The third and last kind of insights considers legislation as the main driving force for understanding intermediary institutions, and thus as the main factor responsible for societal integration. Legislation is indeed an omnipresent communication channel in all societal spheres. For example, administrative law conditions all aspects of our daily lives (Chapter 10: Thompson), while international human rights law shapes the whole institutional structure of national political orders (Chapter 12: Thornhill). This plea for legislation as the key to understanding intermediary institutions constitutes a very interesting convergence point between political science, law and economics, a proposition put forward by Sabine Frerichs (Chapter 9, p. 171). She advocates a ‘new form of legal realism, which is empirically informed and normatively committed at the same time’ for analysing political decisions in the new era of governance (p. 159).

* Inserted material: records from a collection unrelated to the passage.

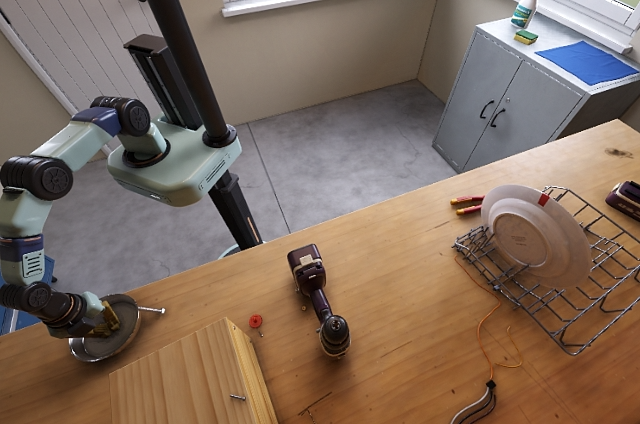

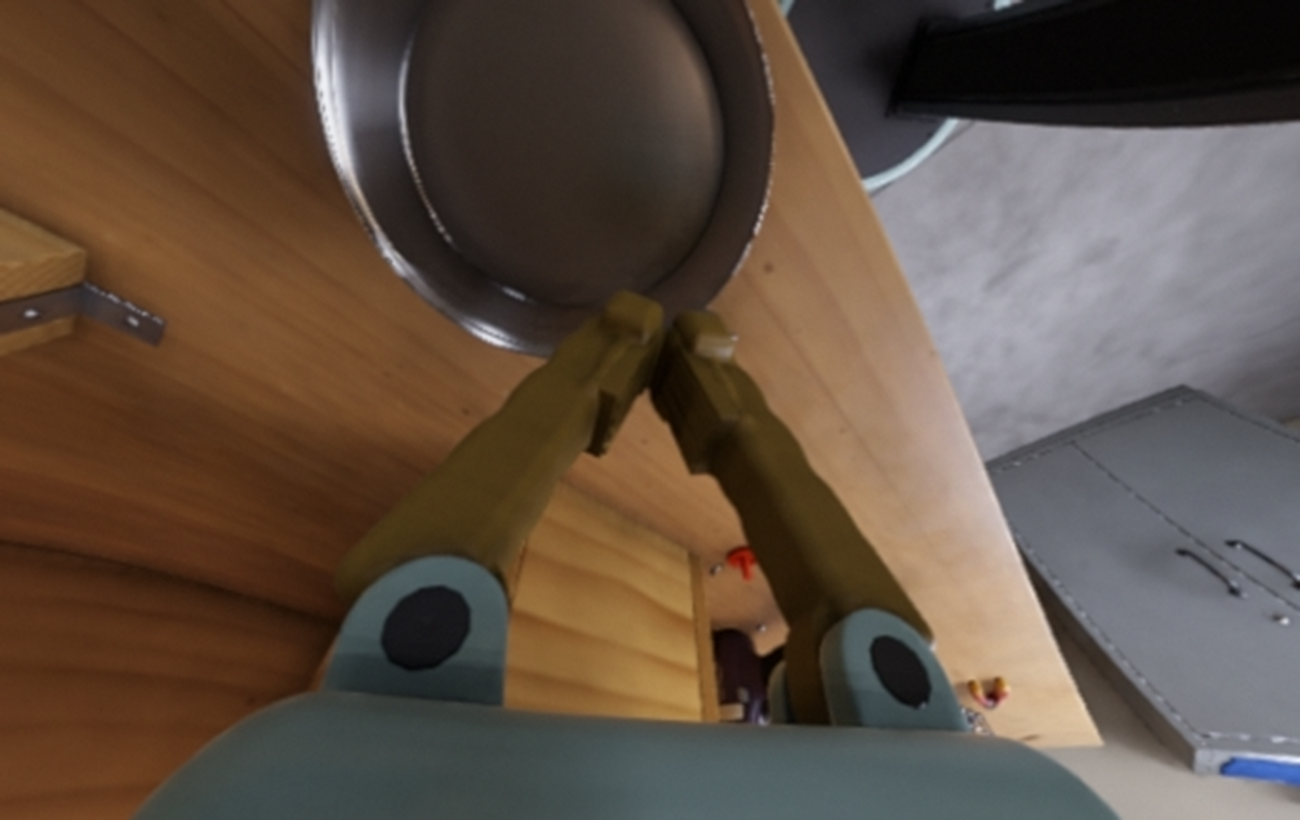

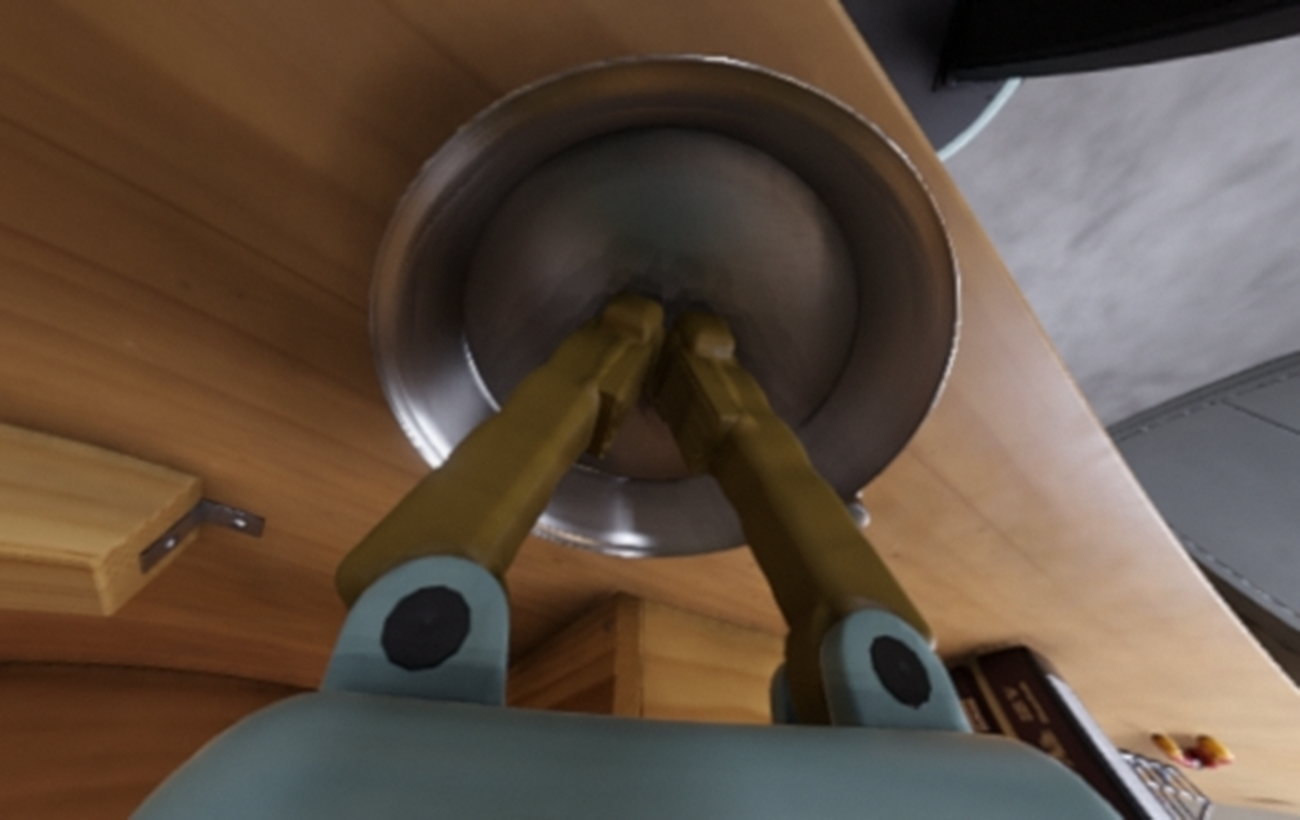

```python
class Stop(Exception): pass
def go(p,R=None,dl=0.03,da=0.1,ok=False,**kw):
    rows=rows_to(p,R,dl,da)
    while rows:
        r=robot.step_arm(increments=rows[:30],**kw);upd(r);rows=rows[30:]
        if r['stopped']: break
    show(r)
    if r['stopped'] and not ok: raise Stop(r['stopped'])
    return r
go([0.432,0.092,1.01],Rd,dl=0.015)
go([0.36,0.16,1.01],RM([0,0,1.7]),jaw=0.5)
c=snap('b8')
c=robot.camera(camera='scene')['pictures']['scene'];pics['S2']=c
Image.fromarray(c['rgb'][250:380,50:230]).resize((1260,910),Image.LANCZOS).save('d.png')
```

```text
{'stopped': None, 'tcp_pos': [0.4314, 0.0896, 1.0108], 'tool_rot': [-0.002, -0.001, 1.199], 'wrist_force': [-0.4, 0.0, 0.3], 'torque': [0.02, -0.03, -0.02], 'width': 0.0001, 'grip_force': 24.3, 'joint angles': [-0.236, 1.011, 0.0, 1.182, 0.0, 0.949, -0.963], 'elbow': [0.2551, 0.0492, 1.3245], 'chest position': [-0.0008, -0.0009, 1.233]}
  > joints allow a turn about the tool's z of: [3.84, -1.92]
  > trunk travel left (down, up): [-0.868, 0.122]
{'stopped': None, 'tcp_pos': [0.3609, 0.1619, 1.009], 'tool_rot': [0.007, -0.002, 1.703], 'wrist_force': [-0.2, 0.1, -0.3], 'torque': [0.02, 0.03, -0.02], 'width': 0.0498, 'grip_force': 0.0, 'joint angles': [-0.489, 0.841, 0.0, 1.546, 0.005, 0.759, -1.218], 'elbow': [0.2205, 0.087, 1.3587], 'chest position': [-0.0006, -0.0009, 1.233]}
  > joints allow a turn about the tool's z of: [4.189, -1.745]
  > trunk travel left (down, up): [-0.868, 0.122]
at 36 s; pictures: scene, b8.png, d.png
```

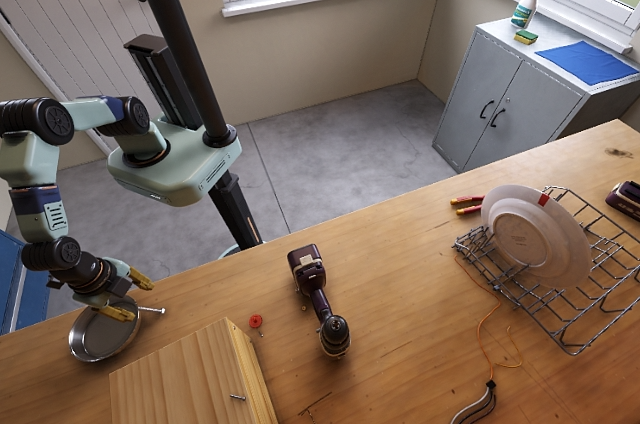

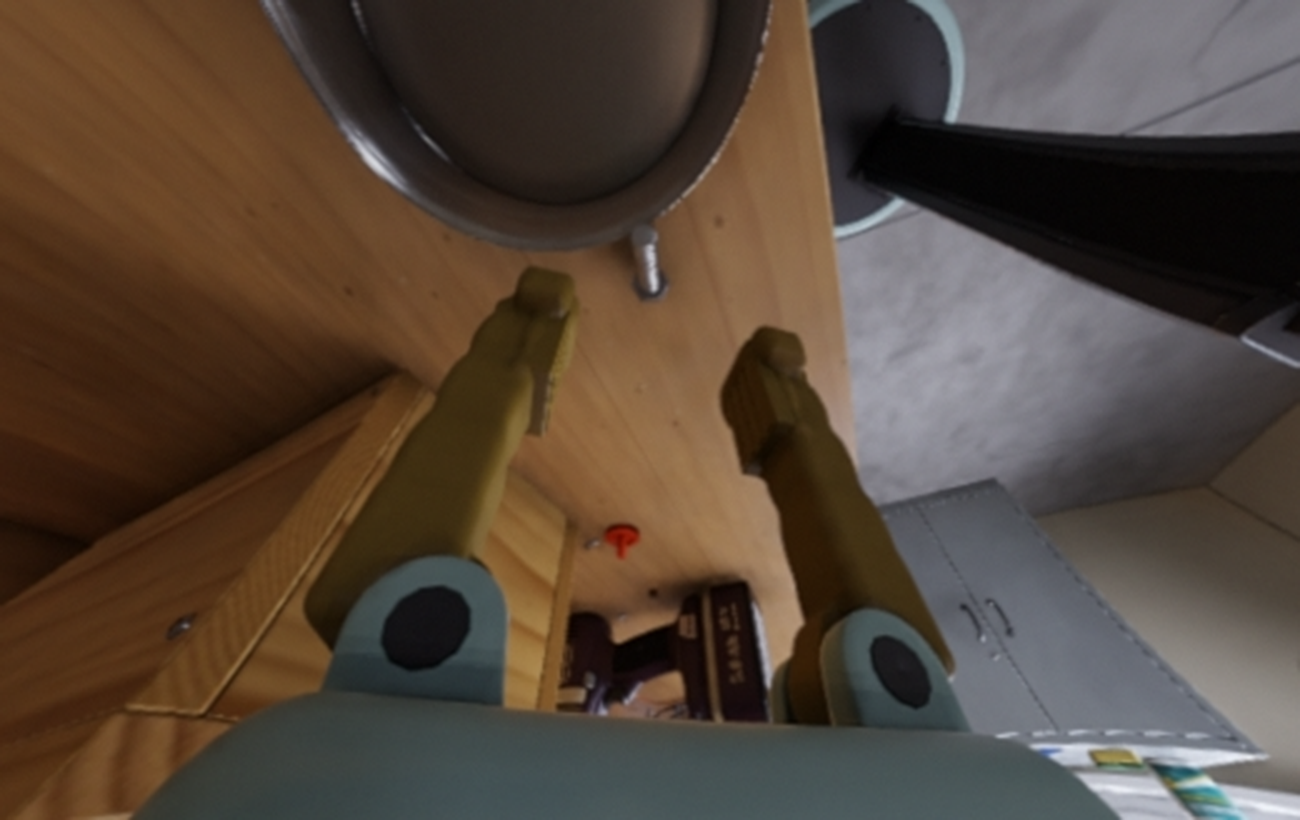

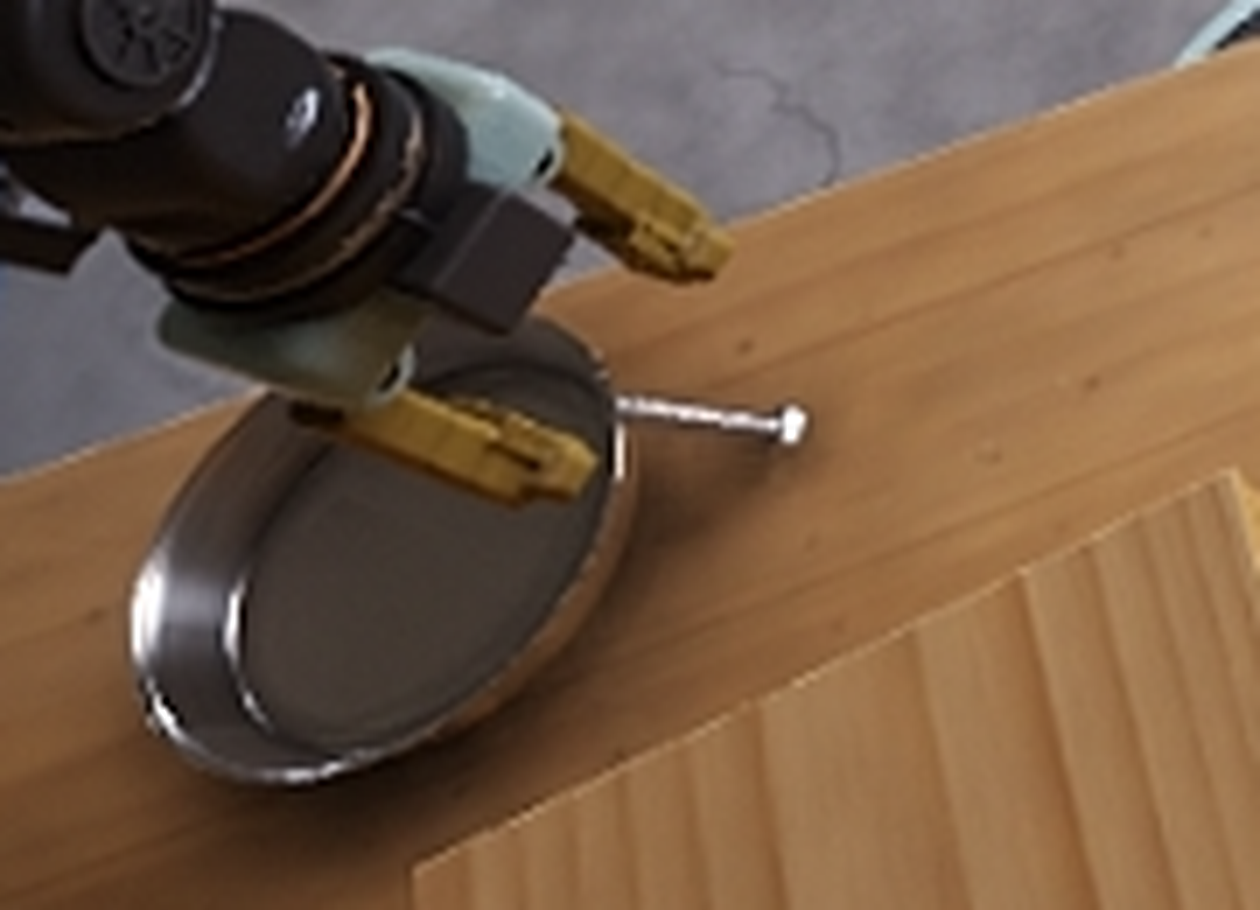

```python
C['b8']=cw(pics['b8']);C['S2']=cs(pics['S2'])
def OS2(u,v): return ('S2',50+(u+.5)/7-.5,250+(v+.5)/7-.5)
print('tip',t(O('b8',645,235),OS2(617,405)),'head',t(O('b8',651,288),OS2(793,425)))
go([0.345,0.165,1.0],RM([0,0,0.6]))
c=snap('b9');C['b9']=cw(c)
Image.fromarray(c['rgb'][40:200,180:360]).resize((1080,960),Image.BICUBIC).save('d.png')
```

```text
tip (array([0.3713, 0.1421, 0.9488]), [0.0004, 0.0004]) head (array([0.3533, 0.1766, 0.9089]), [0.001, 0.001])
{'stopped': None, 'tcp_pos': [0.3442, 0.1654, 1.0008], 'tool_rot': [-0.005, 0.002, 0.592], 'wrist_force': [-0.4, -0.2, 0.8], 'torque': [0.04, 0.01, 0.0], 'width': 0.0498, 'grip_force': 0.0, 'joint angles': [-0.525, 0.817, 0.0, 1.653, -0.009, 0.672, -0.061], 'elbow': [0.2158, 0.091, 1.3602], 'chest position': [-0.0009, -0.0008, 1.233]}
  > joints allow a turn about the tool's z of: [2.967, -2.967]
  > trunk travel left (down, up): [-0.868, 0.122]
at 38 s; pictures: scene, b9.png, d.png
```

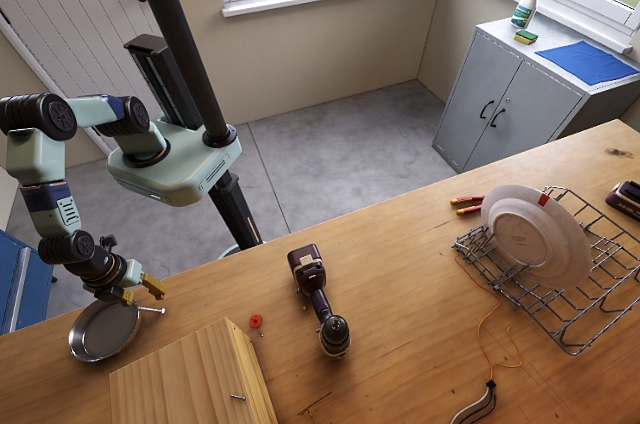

Altogether, these three perspectives attest to the relevance of Kjaer’s proposed theoretical framework. However, it also has some limits to transcend. A first challenge that needs to be taken into consideration is the ecological dominance of one or several spheres, impacting – strategically or not – the internal functioning of other spheres. In such circumstances, the stabilizing function of intermediary institutions is not achieved. The second challenge concerns the external compatibility between societal spheres. Gert Verschraegen (Chapter 6) shows how standardized indicators (such as the European Union Labour Force Survey (EU LFS)) are taken into account in the design of European social policies. The aim is to allow comparisons between national systems in order to build ‘governable’ policies (p. 118). While not denying the useful aspects of such ‘governance by numbers’, Verschraegen warns against simplification and decontextualization that can ‘lead to a forced commensurability of the incommensurables’ (p. 119). These two limits will certainly have to be treated in the future development of the theoretical framework. Further research should aim at refining the dual function of intermediary institutions. This suggestion is based on the sociological approach recommended on several occasions throughout the contributions, such as the adoption of a bottom-up perspective to explore the nature of governance (Thompson p. 177).
To conclude, one should emphasize the richness of this book in terms of proposals. It succeeds in embedding governance in the continuity of corporatism and neo-corporatism, and provides analytical tools to comprehend it as an independent social phenomenon. Social scientists working on governance will therefore find food for thought in this book. It can also be used by those who work in a more policy-oriented way because it tends to reduce the vagueness sometimes associated with governance. Moreover, the authors’ ability to keep in line with the definition of intermediary institutions provided at the beginning is worth emphasizing. Gathering contributions based on such an abstract framework is a gamble. This book definitely pulls it off, with each chapter successful in clarifying in its own way the definition of intermediary institutions, in identifying some of their limits, and in setting a future research agenda. As this project is still ongoing, 2 we look forward to future outputs.